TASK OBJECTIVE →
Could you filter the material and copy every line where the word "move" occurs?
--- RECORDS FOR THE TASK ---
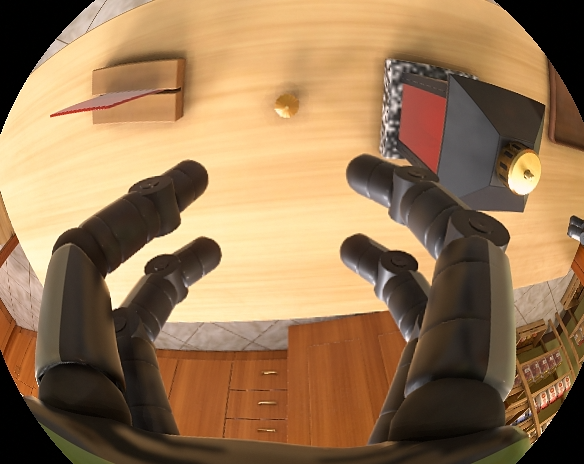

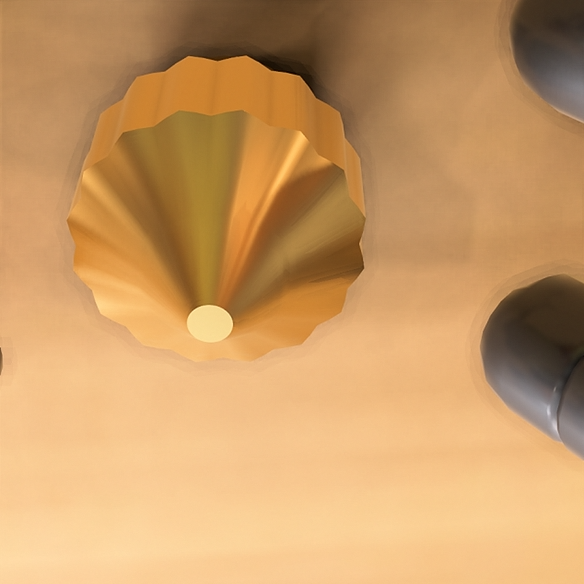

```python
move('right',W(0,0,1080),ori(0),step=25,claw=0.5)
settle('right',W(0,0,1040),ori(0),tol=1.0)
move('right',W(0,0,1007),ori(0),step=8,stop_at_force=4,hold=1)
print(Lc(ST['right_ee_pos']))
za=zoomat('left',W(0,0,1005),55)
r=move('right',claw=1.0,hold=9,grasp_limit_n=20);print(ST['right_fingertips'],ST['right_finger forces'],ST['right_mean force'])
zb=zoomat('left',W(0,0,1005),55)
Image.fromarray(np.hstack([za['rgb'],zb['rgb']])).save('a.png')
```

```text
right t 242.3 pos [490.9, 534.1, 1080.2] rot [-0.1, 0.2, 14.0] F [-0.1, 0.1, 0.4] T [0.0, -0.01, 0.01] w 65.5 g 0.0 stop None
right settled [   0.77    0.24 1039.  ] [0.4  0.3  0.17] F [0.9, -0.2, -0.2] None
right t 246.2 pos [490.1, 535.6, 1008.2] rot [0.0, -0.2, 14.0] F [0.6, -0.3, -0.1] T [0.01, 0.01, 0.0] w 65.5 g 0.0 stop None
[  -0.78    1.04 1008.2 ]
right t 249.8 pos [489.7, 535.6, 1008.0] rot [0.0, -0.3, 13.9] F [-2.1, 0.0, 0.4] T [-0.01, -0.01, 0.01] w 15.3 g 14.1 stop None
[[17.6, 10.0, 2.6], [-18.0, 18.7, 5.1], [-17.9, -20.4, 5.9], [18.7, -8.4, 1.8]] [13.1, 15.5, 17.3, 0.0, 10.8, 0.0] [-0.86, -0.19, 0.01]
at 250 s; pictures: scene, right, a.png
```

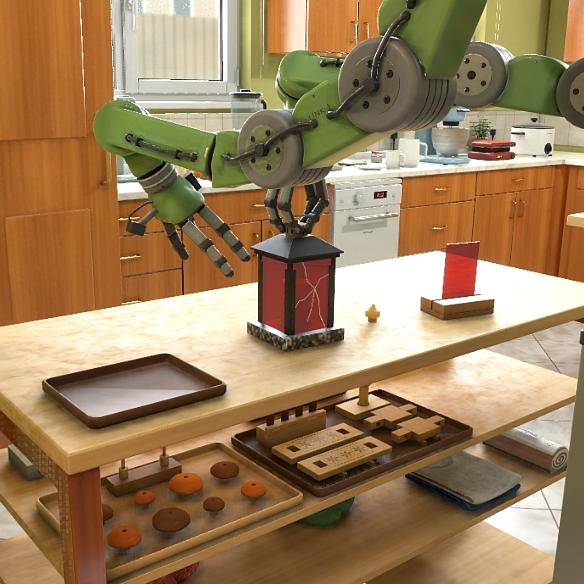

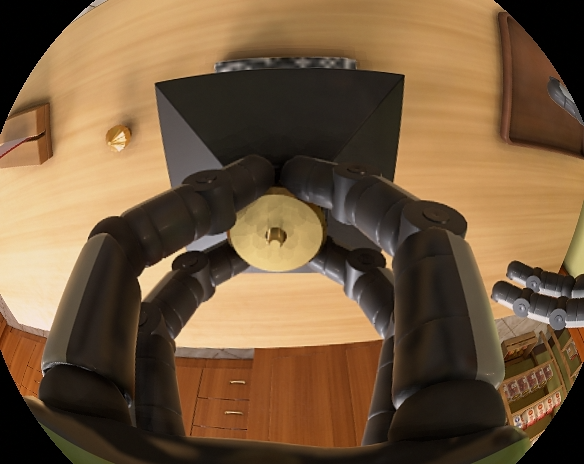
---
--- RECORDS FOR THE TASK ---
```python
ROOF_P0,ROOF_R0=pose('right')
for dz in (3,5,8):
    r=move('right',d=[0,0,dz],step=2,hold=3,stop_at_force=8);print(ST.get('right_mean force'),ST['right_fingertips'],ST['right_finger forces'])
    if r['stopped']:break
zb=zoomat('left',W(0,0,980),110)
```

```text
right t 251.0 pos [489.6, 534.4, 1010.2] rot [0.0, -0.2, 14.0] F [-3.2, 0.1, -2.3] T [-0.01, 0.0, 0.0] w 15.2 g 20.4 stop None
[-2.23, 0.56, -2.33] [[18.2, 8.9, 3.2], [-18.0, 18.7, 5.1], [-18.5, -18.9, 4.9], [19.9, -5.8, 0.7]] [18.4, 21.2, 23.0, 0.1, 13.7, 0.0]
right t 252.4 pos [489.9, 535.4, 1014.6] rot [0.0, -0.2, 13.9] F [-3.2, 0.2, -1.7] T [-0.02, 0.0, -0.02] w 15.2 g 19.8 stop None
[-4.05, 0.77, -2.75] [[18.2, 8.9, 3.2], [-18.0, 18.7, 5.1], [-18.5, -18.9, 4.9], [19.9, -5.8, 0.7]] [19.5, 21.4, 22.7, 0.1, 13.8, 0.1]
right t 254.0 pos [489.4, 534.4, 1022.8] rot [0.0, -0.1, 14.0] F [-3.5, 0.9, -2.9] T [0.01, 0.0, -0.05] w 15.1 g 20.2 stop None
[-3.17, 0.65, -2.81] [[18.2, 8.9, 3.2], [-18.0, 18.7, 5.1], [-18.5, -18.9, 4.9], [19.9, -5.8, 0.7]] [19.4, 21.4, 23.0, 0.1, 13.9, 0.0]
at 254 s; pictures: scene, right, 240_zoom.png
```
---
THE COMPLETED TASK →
move('right',W(0,0,1080),ori(0),step=25,claw=0.5)
move('right',W(0,0,1007),ori(0),step=8,stop_at_force=4,hold=1)
r=move('right',claw=1.0,hold=9,grasp_limit_n=20);print(ST['right_fingertips'],ST['right_finger forces'],ST['right_mean force'])
    r=move('right',d=[0,0,dz],step=2,hold=3,stop_at_force=8);print(ST.get('right_mean force'),ST['right_fingertips'],ST['right_finger forces'])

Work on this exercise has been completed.